That part, if nothing else, didn’t change.

Tuesday, August 11, 2009

The Muse

Daniel sends me one last little letter
that he is between nowhere and here
between the past and the present.
That he has left behind the sinking city
and on his last night as the Artist
at his show,
he asked the question that he asked me
months ago.

Does the muse choose the artist or does the artist
choose the muse?

And he was writing me to tell me that
the painters said it was a little of both,
a partnership
but that all the other writers,
at his table,
they all agreed with me.

That we wait patiently for them,
and they come and go like fickle little leprechauns
That we have all known so many in our lives,
all our old heartbreak, scars, laughter recorded on a 6 inch.

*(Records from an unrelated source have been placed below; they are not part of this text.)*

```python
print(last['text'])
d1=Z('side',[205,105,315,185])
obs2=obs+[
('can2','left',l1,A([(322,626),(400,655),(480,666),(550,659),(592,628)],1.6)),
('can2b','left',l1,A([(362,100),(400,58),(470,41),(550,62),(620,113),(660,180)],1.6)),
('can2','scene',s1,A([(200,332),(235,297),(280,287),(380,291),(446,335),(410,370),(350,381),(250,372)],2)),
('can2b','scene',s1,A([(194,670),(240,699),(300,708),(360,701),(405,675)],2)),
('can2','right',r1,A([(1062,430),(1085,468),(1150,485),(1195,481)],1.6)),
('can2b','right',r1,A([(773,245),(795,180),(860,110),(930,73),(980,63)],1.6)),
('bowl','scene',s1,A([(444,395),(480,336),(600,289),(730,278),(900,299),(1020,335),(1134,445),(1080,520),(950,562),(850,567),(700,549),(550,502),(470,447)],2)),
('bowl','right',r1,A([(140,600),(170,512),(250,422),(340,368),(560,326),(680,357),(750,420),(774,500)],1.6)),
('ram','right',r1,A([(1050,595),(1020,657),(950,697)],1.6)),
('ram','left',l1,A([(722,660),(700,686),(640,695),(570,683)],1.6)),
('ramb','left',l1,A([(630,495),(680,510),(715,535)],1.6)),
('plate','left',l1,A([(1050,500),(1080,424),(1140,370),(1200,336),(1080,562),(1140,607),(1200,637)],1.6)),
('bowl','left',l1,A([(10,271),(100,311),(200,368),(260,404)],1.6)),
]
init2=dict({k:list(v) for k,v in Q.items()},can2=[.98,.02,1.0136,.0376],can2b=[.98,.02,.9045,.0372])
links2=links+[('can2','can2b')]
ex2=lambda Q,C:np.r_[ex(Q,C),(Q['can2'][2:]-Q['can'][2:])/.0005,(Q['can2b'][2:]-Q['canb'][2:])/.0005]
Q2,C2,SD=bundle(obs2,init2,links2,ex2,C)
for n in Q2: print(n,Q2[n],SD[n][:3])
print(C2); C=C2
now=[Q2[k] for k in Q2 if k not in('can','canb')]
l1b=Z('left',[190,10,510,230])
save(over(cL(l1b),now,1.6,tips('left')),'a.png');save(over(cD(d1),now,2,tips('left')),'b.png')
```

And I think to myself, of course the other writers said that too.
None of us are original.
Not any more.

We run around telling people “I love you”
when we mean “turn out the light,”
so says one writer.
We cower at the terrible beauty of lighting
when it hits the mountains and rocks our little boat.
We feel the things that happen to us with a distance,
like looking through the wrong end of a spyglass
so that later we’ll know exactly how it felt
and get it down in ink.

We drink and we fuck
and we fight about high art and low art
and we are all jealous of painters
with their thick fingers and their stained cheeks.
but Original,
is a Muse that left a long time ago
and now lives out her days,
aboard a cruise ship
just south of Fiji
sipping orange drinks and doing nothing at all.

Wednesday, August 5, 2009

I Am Choosing Engagement

- Underneath all proclivities and responses to life however is a substratum of fear and suffering. It can be engaged with or it can be ignored, but it is there nonetheless.
-Deborah Barlow


It’s empty
stubbornly, violently empty,
this hole I keep tossing
myself into,
parts of me,
hair, fingers especially
eyelids, nails,
my tongue
the things I think I can
do without and still
get by on the street without jeers.
I have a whole bucket of parts here,
slopping around the slaughterhouse floor.
But that hole,
that whole hole,
isn’t filling.
I’m ripping out the narrative
and laying it to dry,
next to my skin,
flipped inside out
so you can see the words backwards here,
on this beach
where I’ve lost my way.

And the part of my brain
that is still working
in cool starts and stutters
has finally figured out what
this is,
these marks on my skin,
this black under my nails,
this spasm from the wrist,
teeth-grinding,

It is the discomfort of being,
an existence that some of us
are disused to,
that cannot be tempered
by toys, or travel.
A voice that is always
there, telling us,
(not you of course,
this doesn’t apply to everyone),
but telling those of us,
who eat our hair,
or carve little messages
in our skin,
that our choice,
our only choice
is engagement or ignorance
and that all the bits of you
you leave behind,
in vain,
aren’t making any difference at all.

Tuesday, August 4, 2009

Francis Bacon Told the Truth

It’s all teeth and fangs at first,
then there is the bone,
snatches of white against the blood,
that goes on for too long
and comes right out the back
and then finally the glass boxes
that you have got them all trapped in
so that their screams are echoed back at
them for a thousand years.

This is the song.
This is the only song you sung.

And I’m here, trying to scour
the eyeless heads
and the bent bodies
for the story you are telling
cause it feels like a dream
I forgot to have
like a daymare that I live some days
especially in the heat

and then it happened.
The whining child,
the bitchy mother,
the disgruntled father.
And then it escalated,
the stern docent,
the irate father,
the crowd parting
and their fangs came out.
Someone used the word asshole,
which echoed in the hushed museum walls
and someone used the word civil.
Someone said “it’s a museum, sir, please act decent.”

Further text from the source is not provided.